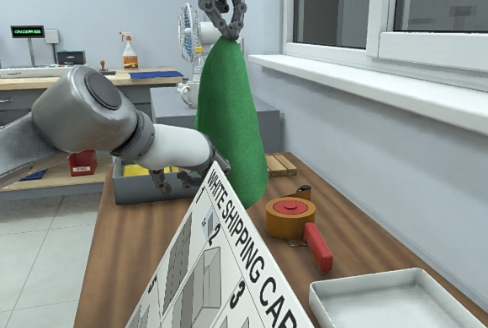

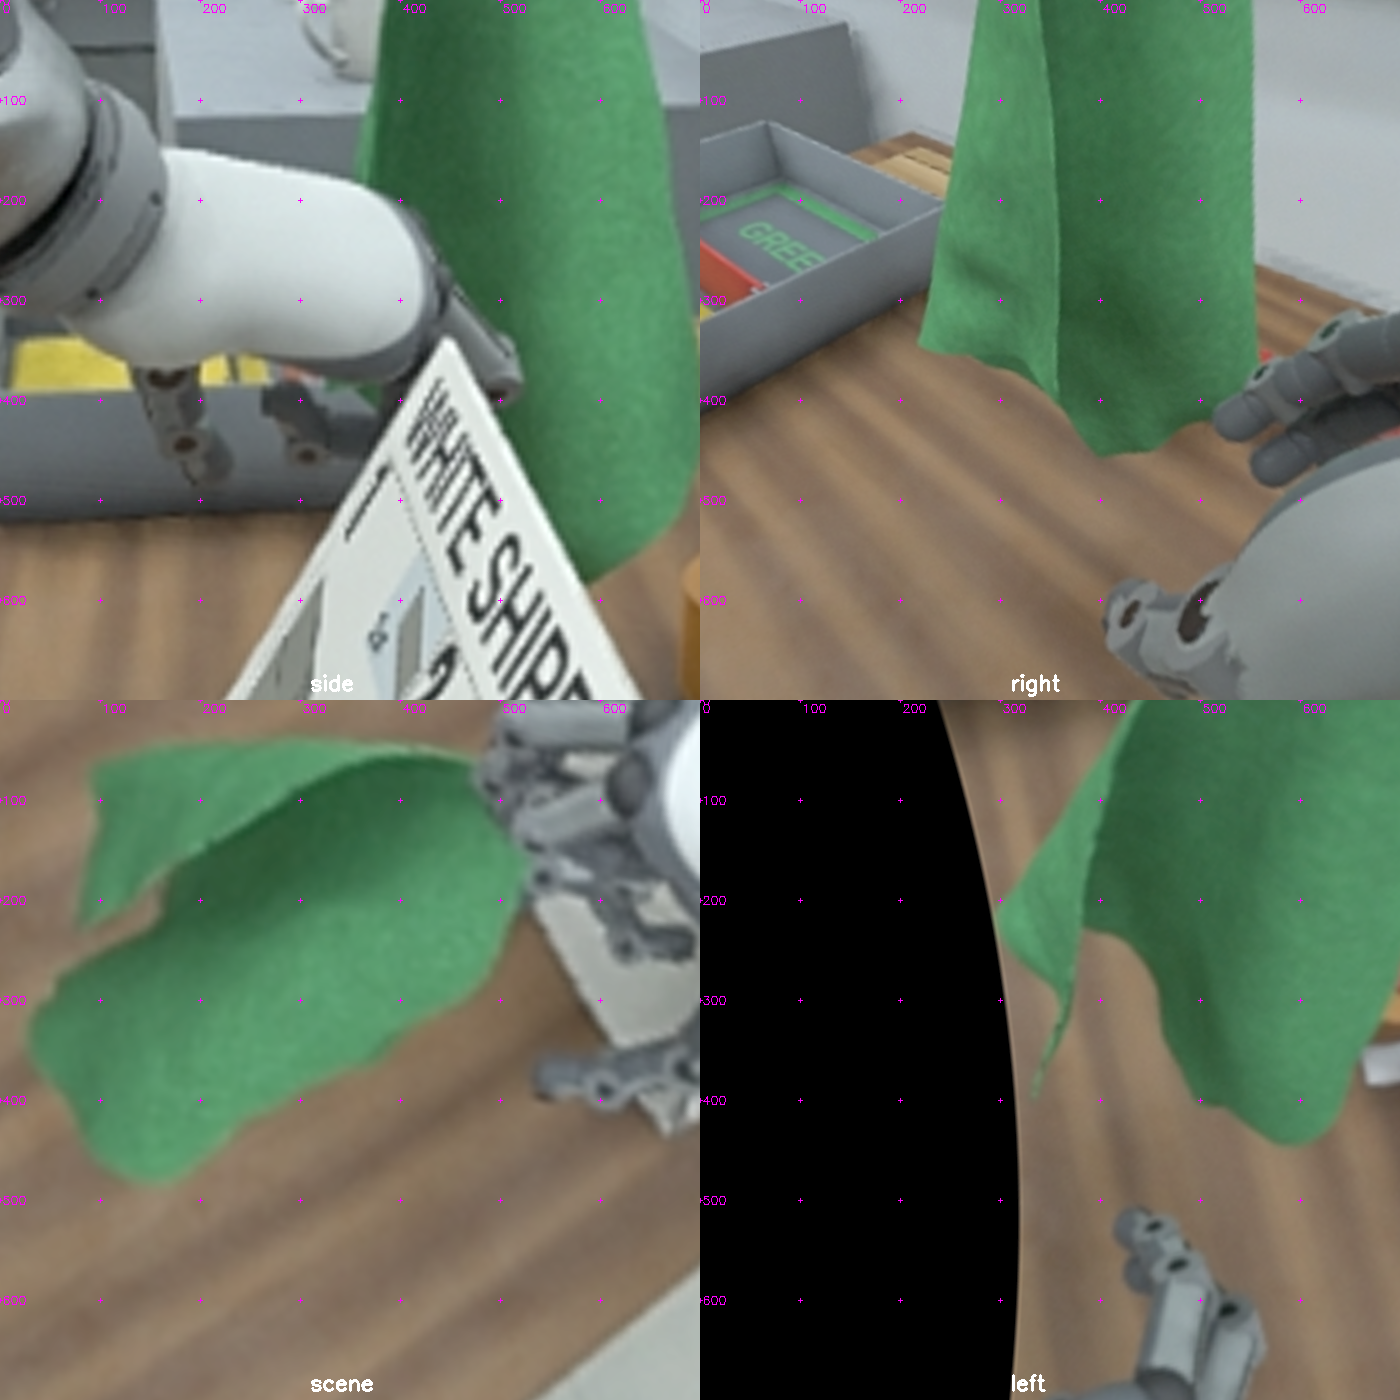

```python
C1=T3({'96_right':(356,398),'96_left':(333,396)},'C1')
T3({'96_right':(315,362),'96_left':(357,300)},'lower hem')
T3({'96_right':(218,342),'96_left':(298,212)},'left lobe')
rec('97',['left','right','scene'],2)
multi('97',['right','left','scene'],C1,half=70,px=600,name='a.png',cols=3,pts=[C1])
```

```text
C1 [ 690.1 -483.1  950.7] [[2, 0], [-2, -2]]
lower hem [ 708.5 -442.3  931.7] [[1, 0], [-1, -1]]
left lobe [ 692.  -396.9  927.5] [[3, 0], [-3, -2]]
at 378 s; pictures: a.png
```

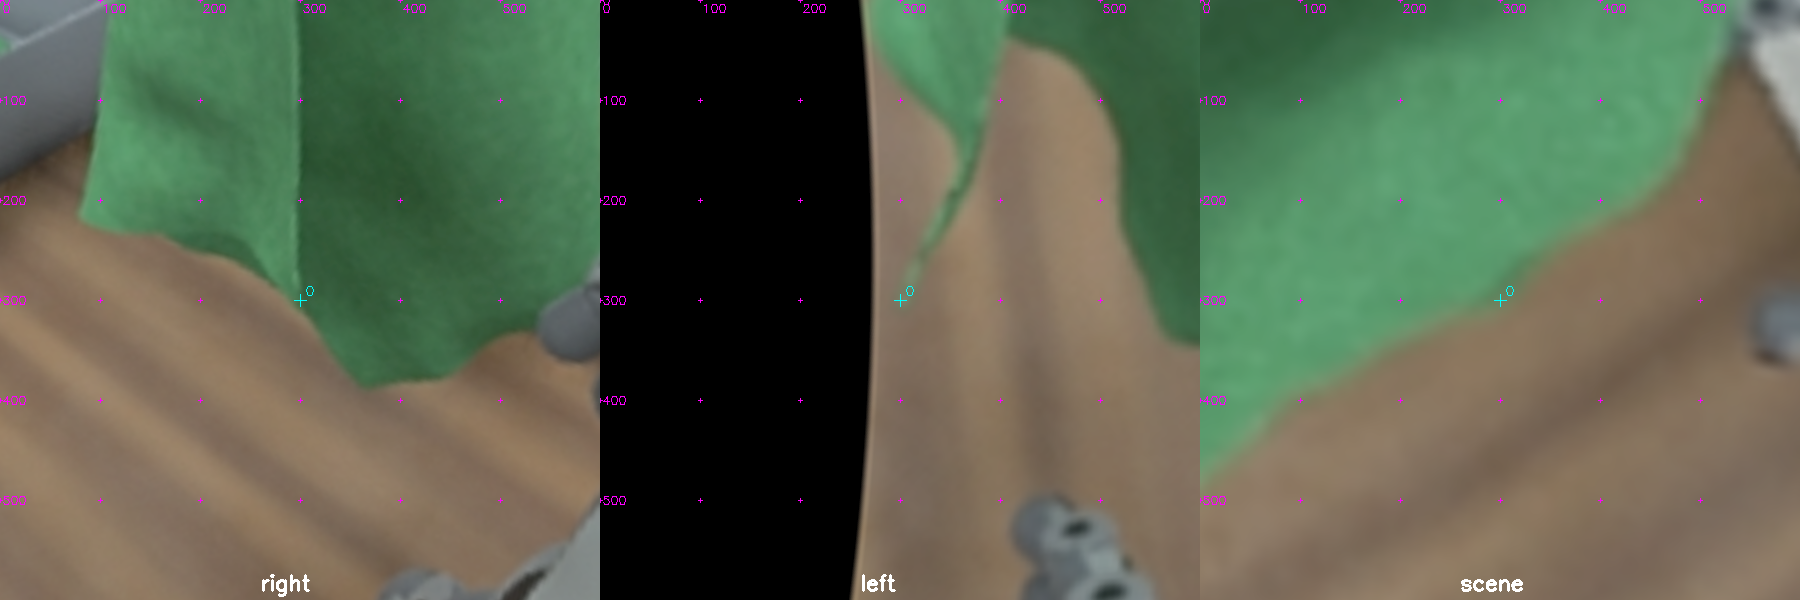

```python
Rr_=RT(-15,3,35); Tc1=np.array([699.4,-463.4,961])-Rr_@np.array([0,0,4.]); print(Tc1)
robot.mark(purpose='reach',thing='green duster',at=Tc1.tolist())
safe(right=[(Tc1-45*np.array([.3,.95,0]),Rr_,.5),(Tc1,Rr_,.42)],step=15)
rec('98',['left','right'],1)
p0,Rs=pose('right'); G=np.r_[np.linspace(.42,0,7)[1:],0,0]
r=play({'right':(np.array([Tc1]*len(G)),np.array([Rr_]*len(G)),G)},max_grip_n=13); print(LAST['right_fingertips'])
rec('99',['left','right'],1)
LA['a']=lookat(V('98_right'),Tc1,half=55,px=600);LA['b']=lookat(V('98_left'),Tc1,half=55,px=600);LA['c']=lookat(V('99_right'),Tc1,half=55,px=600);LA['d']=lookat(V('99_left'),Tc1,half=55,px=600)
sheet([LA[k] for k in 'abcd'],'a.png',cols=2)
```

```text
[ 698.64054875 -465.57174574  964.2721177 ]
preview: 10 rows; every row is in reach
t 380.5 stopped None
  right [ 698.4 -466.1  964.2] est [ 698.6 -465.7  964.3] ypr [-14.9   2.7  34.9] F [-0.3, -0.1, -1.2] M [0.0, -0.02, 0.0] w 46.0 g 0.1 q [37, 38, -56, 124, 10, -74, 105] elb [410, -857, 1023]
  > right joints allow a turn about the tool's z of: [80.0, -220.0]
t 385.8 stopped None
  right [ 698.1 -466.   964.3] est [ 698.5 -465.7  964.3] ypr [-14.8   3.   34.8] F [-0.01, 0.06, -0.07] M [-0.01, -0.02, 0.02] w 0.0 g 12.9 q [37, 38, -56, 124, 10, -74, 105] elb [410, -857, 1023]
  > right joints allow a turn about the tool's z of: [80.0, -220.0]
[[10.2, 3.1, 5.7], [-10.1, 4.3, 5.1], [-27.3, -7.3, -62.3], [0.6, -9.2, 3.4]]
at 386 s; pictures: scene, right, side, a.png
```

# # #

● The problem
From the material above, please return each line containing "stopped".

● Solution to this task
t 380.5 stopped None
t 385.8 stopped None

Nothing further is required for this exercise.